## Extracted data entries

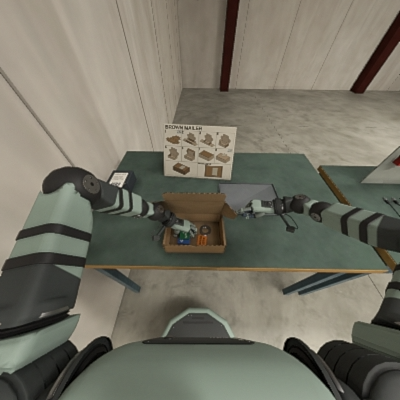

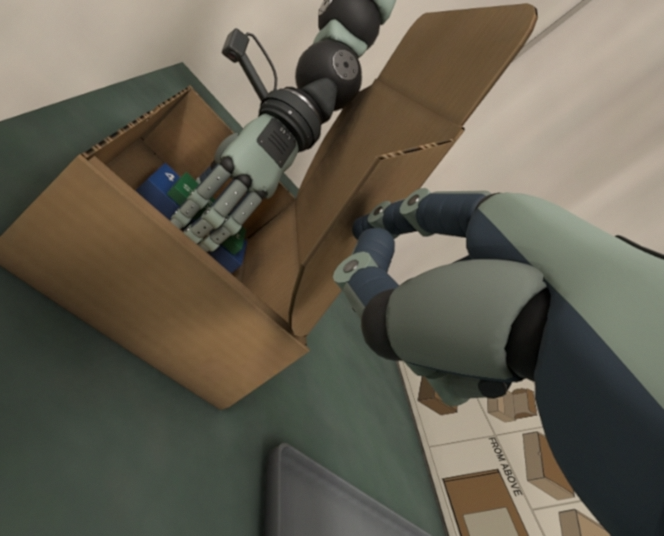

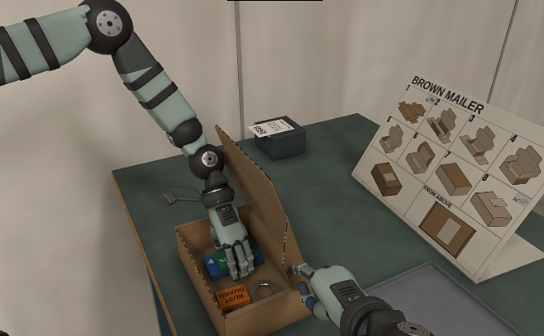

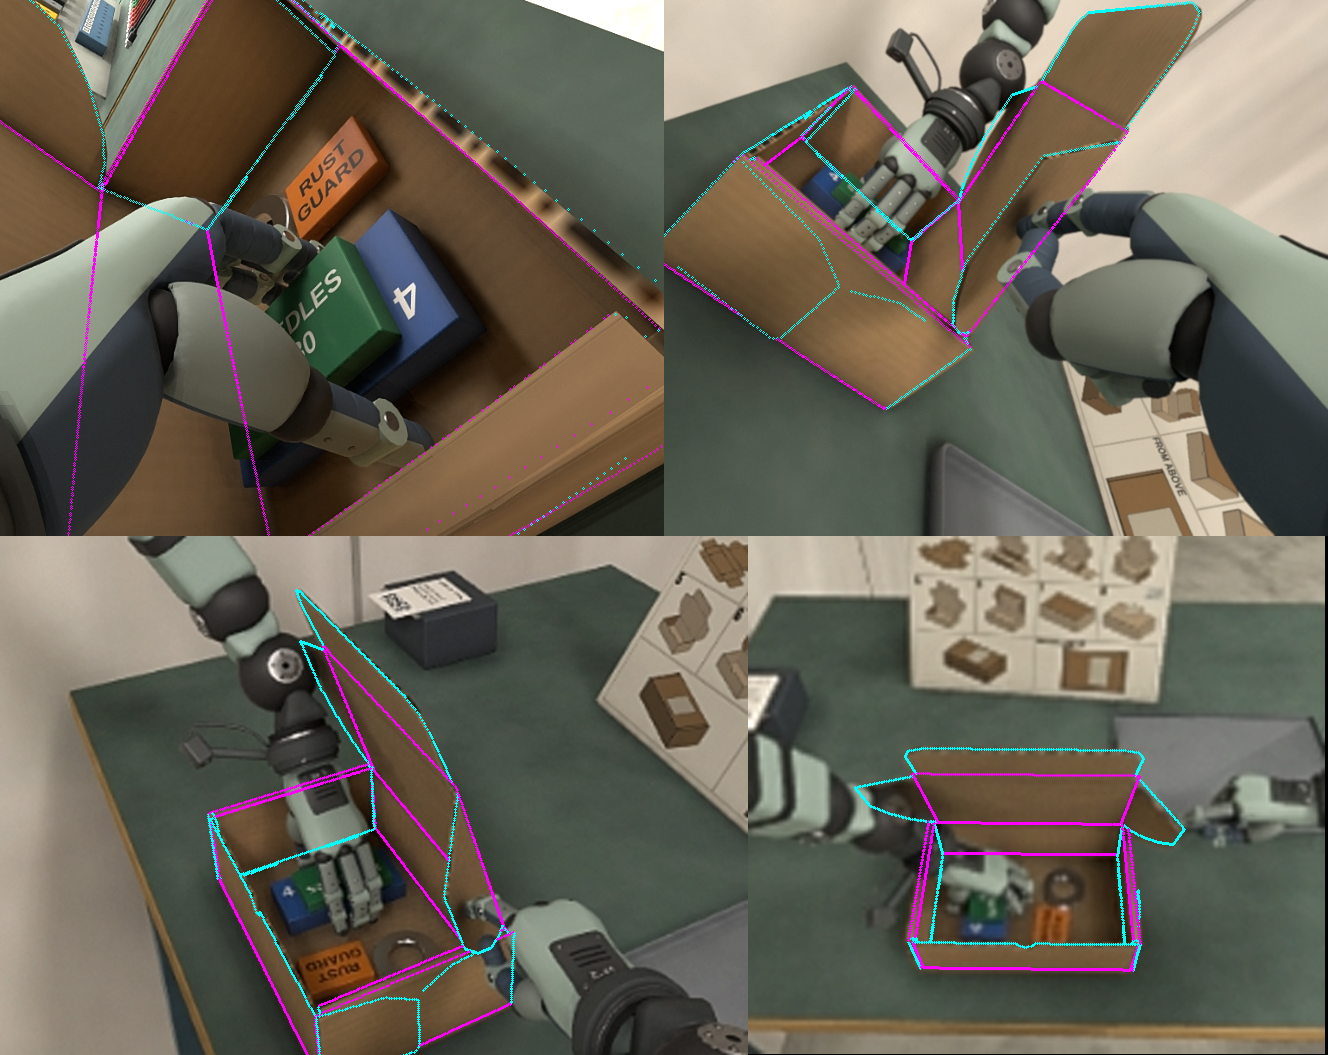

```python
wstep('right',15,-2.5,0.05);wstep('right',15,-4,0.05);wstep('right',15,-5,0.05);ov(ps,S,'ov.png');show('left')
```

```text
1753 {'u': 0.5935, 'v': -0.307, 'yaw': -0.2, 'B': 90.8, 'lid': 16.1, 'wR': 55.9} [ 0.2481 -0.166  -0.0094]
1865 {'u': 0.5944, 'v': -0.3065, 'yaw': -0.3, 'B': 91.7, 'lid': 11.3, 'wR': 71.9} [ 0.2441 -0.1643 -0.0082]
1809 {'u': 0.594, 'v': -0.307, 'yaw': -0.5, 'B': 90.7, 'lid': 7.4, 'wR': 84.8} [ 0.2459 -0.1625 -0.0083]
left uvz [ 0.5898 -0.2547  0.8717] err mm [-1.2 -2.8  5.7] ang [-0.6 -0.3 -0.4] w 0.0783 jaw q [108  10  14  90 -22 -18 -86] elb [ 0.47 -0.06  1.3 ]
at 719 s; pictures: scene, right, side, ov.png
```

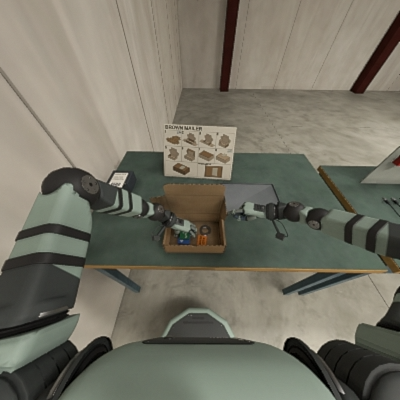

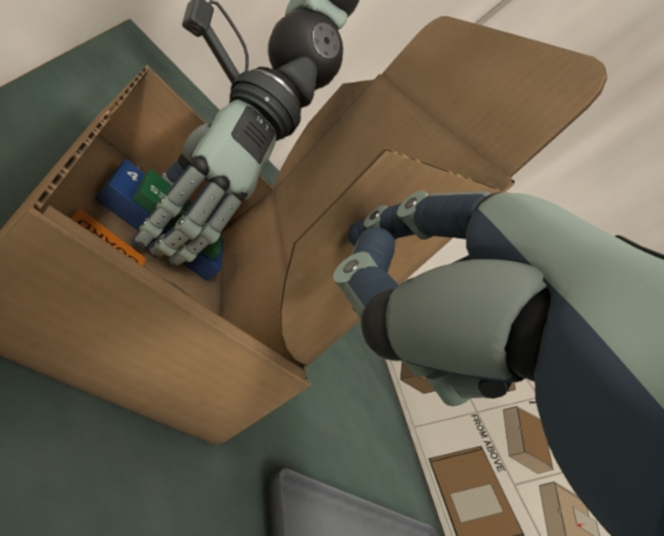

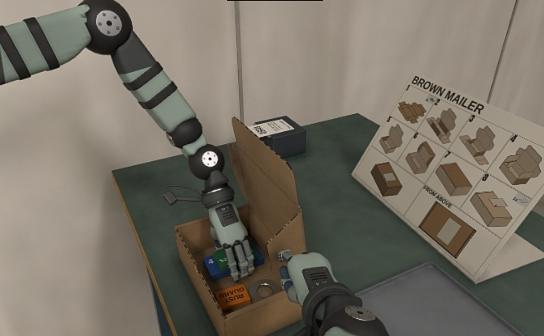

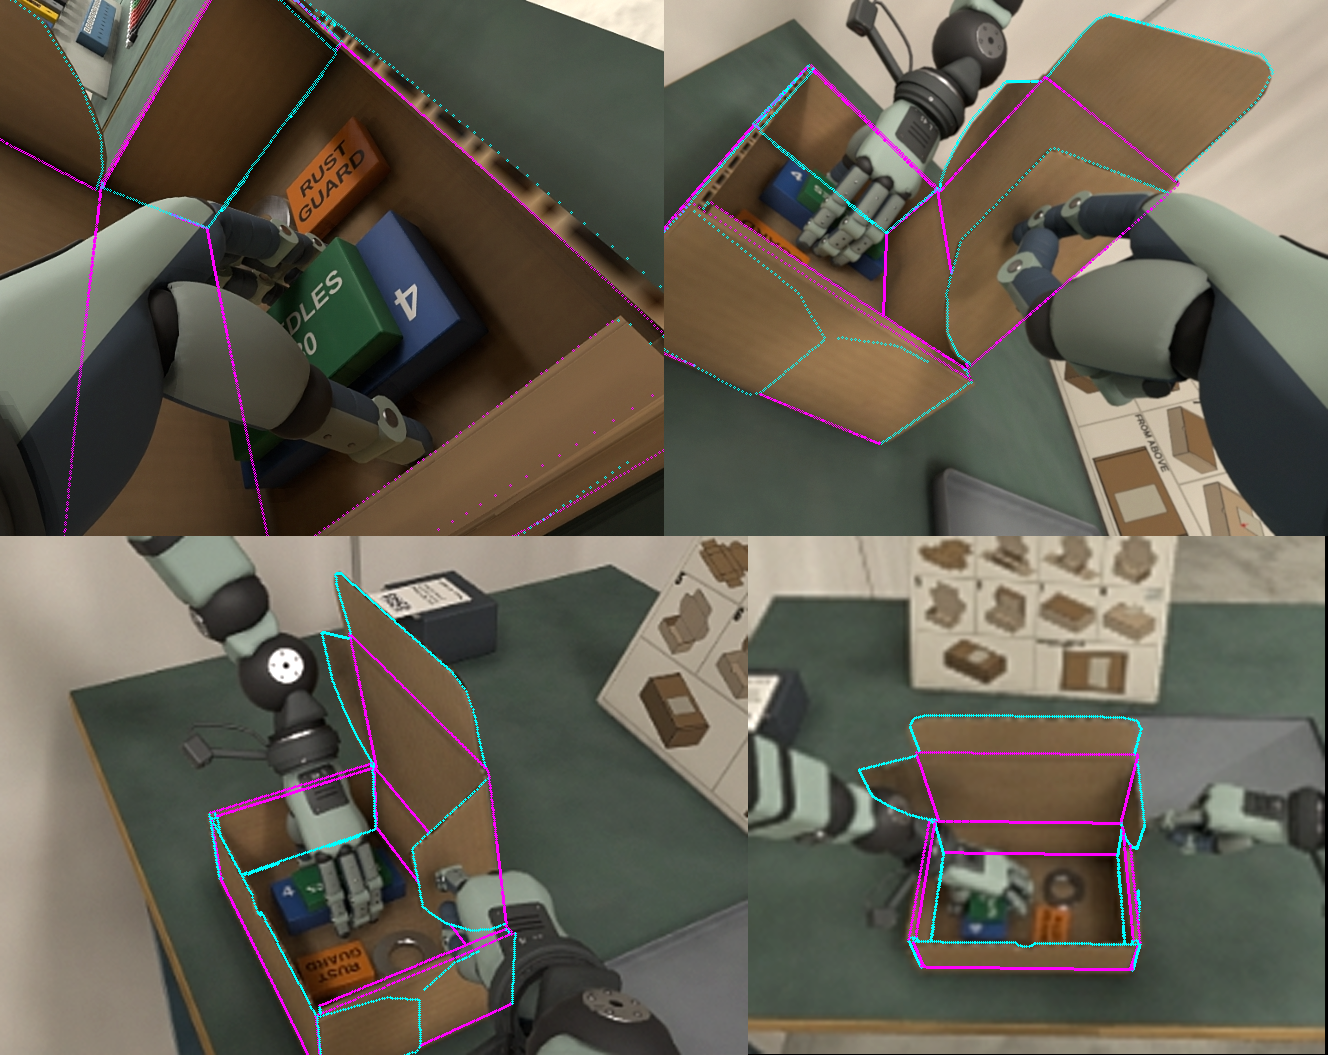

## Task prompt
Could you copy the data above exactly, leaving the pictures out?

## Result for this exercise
```python
wstep('right',15,-2.5,0.05);wstep('right',15,-4,0.05);wstep('right',15,-5,0.05);ov(ps,S,'ov.png');show('left')
```

```text
1753 {'u': 0.5935, 'v': -0.307, 'yaw': -0.2, 'B': 90.8, 'lid': 16.1, 'wR': 55.9} [ 0.2481 -0.166  -0.0094]
1865 {'u': 0.5944, 'v': -0.3065, 'yaw': -0.3, 'B': 91.7, 'lid': 11.3, 'wR': 71.9} [ 0.2441 -0.1643 -0.0082]
1809 {'u': 0.594, 'v': -0.307, 'yaw': -0.5, 'B': 90.7, 'lid': 7.4, 'wR': 84.8} [ 0.2459 -0.1625 -0.0083]
left uvz [ 0.5898 -0.2547  0.8717] err mm [-1.2 -2.8  5.7] ang [-0.6 -0.3 -0.4] w 0.0783 jaw q [108  10  14  90 -22 -18 -86] elb [ 0.47 -0.06  1.3 ]
at 719 s; pictures: scene, right, side, ov.png
```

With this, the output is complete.